The first permanent settlers arrived in 1690, and their family names—Tarr and Poole and Babson—are still represented in town. There was even an accused witch, the wife of John Proctor, of The Crucible fame, who fled the hysteria down in Salem. Her house still stands, next to a pond where I caught my first frog and where we used to skate in the winter. Ghostly rumors about the place abounded, and we boys probably drove the people who lived there crazy peering in their windows for signs of supernatural goings-on.
It has been a fortunate place, my old hometown, largely free of the ravages of war or natural disaster. During the War of 1812 the British frigate Nymphe did show up to fight what must surely rank as one of the more ludicrous skirmishes in American history. Marines from the Nymphe managed to capture the town’s entire redoubtable garrison of “Seafencibles” while they slept and then tried to storm the beaches. A cannonball from one of their barges even hit the steeple in the Congregational “Old Sloop” Church. No mean shot, but the recoil from the blast also blew their boat apart, and the invaders were captured by townspeople armed with muskets, pistols, and home-made slingshots. After what must have been a red-faced truce and an exchange of prisoners, the Nymphe sailed off again, with no loss of life and the less said all around the better.
But men have gone from here to fight far more serious action in every one of our wars. We honor their memory every Memorial Day with a procession to the town graveyards, then down to cast a wreath on the water. The Fourth of July “Horribles” parade—a sort of charivari sponsored by the town’s volunteer fire department—is always headed by the Rockport Legion band, led by my old junior high school teacher and baseball coach, George Ramsden, in a long red nightshirt and a plumber’s helper. The parade always concludes with a bonfire down by the beach and a concert from the gazebo outside the Legion hall.

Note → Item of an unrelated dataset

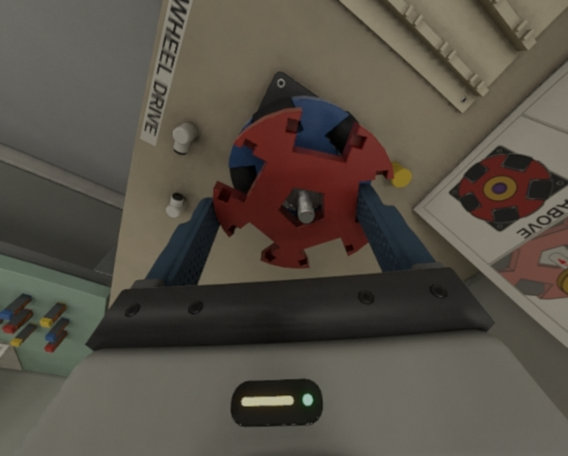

I could go on, but I’m aware that this sort of reminiscence might make my old hometown sound like a modern version of Our Town, and I don’t mean to idealize it. Things change, and Rockport has its problems and limitations just like anyplace else. It has never been as diverse as many American places, certainly not as much as the Manhattan block where I’ve lived for the past quarter-century and which I also love dearly.

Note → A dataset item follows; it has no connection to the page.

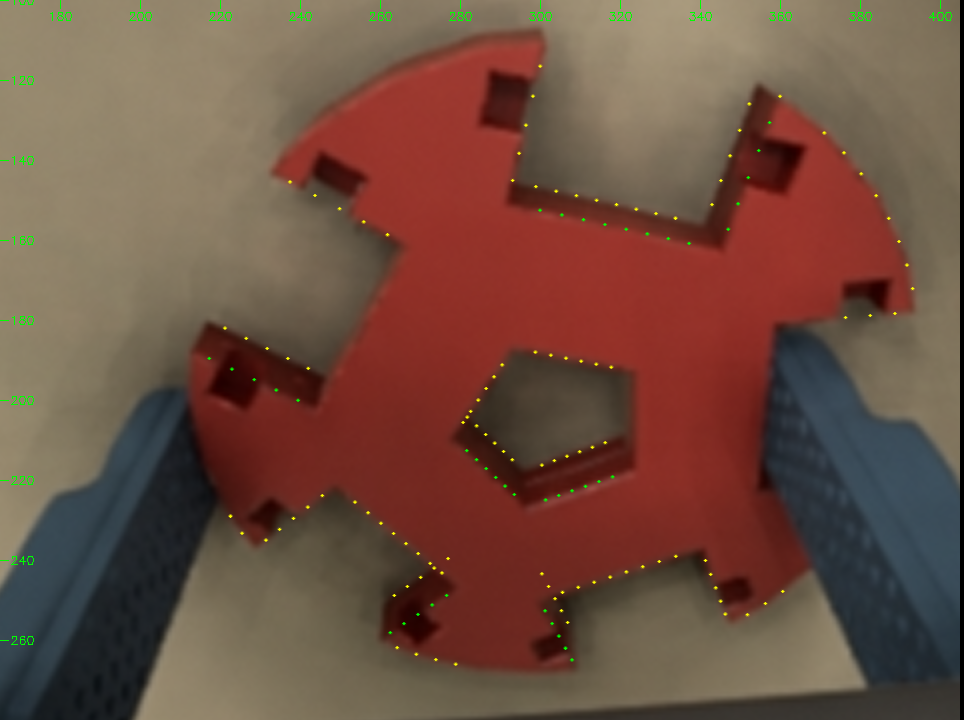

That is, I suppose, the point. America is a country that was founded on a principle, but most of us know some part of it we are uncommonly attached to. As I understand it, there are even some people who are very fond of Texas.

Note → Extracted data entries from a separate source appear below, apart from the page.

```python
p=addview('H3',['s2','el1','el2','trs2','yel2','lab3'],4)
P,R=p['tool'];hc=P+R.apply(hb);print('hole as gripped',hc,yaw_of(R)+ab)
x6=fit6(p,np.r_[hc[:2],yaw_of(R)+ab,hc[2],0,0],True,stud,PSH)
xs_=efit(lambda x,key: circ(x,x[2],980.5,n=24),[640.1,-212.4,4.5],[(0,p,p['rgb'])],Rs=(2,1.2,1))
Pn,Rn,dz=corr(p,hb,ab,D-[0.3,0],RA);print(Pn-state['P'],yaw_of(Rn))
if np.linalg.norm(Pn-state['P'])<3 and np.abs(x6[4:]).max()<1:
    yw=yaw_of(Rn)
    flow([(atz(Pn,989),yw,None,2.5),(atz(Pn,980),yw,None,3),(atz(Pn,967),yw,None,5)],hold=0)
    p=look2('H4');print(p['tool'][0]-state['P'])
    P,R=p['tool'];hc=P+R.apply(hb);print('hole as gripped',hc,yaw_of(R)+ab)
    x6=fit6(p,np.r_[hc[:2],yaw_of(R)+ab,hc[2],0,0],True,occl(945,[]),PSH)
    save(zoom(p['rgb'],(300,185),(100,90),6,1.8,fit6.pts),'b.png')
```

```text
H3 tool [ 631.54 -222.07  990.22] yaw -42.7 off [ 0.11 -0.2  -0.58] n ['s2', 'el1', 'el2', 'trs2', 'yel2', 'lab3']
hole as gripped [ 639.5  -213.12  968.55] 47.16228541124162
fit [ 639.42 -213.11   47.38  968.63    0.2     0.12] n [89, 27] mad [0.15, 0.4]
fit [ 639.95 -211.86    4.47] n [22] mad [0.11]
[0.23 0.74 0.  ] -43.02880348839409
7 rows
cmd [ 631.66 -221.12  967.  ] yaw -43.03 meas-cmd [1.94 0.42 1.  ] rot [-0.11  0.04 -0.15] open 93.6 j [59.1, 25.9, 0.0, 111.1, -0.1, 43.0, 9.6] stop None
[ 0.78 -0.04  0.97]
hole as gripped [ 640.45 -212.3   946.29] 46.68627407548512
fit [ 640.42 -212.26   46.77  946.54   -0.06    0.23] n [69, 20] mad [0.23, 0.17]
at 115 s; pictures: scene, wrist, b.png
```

I never like it when people call the South “redneck country,” or when news commentators flippantly refer to our great industrial heartland as “the rust belt.” I think that, if we really are to pull together as a nation, we need to restore at least a basic respect for how we all live and where we come from. An apology would be a good start, but I’m not holding my breath. As an old New Englander, I know the worth of the place I come from and that its values and its character will endure long after the noise of another campaign has receded.